By STEVE KRAH
So you pitch and you come over the top or at three-quarter overhand and you’re not getting the results you want. How about changing arm angles and tossing the baseball as a sidearmer or submariner?
Geoff Freeborn, who pitched from the left side at Northern Kentucky University, North Idaho College as well as independent professional baseball and for Team Canada, has created Sidearm Nation to help hurlers with dropping down.
An Illinois Sidearm Nation Camp open to all ages and featuring former pro sidearmers/submariners Peter Sikaras, Kenny Long and Ken Raines is scheduled for noon to 5 p.m. CST Aug. 19-20 at Pro Player Consultants, 5112 Prime Parkway, McHenry, Ill. All pitchers are welcome. Specialized coaching will be provided for sidearmers and submariners. Cost is $290 for both days and $150 for one. The camp will be limited to 40 participants.
For more information, email info@sidearmnation or visit http://www.sidearmnation.com.
Recently, Freeborn participated in an IndianaRBI Q&A session.
Q: Why do pitchers change their arm angle?
A: I guess most pitchers change their arm angle out of necessity. Either struggling with current arm angle and something needs to change or down on the depth chart, not pitching that much. Dropping down isn’t for everyone, if you’re pitching well, why change what’s working? But if you’re getting hit around pretty consistently then why not? You have nothing to lose. If you do drop down or are asked to drop down, you have to fully commit to it for it to work.
Q: What are the advantages of an arm angle change?
A: Overall it’s about deception from a lower angle. For the most part it’s not going to be about lighting up the radar gun. Movement is going to be the key from there.
Q: Is it about changing eye levels?
A: Hitters overall get used to seeing the same angle all the time from coaches in batting practice etc. Sidearm/submarine pitchers can mess that up.

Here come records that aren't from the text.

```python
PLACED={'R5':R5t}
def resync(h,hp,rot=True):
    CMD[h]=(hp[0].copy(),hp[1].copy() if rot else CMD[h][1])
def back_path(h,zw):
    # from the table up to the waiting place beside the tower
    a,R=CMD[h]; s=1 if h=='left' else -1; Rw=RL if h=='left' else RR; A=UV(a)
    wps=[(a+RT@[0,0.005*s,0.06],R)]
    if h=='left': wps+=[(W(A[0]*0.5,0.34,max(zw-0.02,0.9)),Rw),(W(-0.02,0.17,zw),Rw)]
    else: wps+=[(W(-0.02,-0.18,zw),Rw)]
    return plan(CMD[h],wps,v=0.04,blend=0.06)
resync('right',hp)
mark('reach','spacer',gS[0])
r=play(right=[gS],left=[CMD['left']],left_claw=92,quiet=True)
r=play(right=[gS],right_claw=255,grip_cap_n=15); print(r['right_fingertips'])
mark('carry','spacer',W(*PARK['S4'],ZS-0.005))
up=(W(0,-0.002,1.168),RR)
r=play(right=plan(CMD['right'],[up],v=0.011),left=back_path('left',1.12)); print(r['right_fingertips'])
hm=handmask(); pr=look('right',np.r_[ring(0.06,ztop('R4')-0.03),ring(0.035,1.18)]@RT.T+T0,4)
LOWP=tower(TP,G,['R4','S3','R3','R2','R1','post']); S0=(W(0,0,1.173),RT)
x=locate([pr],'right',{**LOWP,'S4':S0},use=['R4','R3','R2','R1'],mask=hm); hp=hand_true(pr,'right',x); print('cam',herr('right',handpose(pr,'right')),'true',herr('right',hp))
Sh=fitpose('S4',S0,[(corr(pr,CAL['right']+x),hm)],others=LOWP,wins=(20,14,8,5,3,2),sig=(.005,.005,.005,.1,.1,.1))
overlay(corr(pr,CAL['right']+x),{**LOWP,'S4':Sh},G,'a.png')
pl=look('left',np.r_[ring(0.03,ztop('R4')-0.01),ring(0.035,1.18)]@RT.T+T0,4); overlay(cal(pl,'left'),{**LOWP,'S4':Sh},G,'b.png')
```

Q: What are the disadvantages?
A: I think one of the disadvantages is that you can get pigeon-holed a little bit, that you can only get same-side hitters out. In pro ball for example I tended to just be a lefty-specialist. Would have been a fun job in the MLB but not necessarily for Indy ball. Guess you also tend to just be a reliever, but at same time that can be a pretty good change for some.
Q: Can anyone change their arm angle?
A: I think overall anyone can change their arm angle or at least give it a shot. It tends to be the pitchers that are tall and lanky that pick up on it quicker. Multi-sport athletes or multi-position players tend to pick up on it quicker than say someone that is just a pitcher only.
Q: Do you have favorite sidearmers?
Q: What about favorite submariners?
Q: How many sidearmers/submariners would you say are in pro ball?
A: That’s a good question. I’d say pretty much at least every time in each level in the minors usually has 1-2 in their bullpen. I think more and more sidewinders are getting drafted now and MLB teams are realizing how important they are.
Q: What about in college baseball?
A: College baseball-wise almost every program probably has 1-2 also in their pen. More colleges are recruiting high school sidewinders instead of having to drop someone down that’s struggling in college.
Q: Do these players tend to be starters or relievers?
A: Most sidewinders do tend to be relievers, do tend to be more successful one time through the order.
Q: I’m guessing there aren’t that many coaches that are familiar with the mechanics of a submariner?
A: I think were there can be some problems is when a pitching coach suggest to a pitcher to drop down but then doesn’t know what to do. Sometimes they get left in the corner to figure it out on their own, which I guess can be a good and bad thing. That’s where hopefully Sidearm Nation can be of help. We have over 200 interviews with current/former pros, basically a free e-book and then we run 5-6 camps per year.
Q: Are the number of sidearmers/submariners on the rise, the decline or steady?
A: Like I mentioned previously I think they are definitely on the rise. More pitchers are realizing by dropping down that can be there ticket to say playing college baseball. Majority of the pitchers I’ve interviewed if didn’t drop down the weren’t going to make their high school or college team then after dropping down, ended up making it to AAA/MLB.
Peter Sikaras, who pitched with the South Bend Silver Hawks, Gary SouthShore RailCats, Team Greece and others, is to be an instructor at a SidearmNation camp Aug. 19-20 in McHenry, Ill.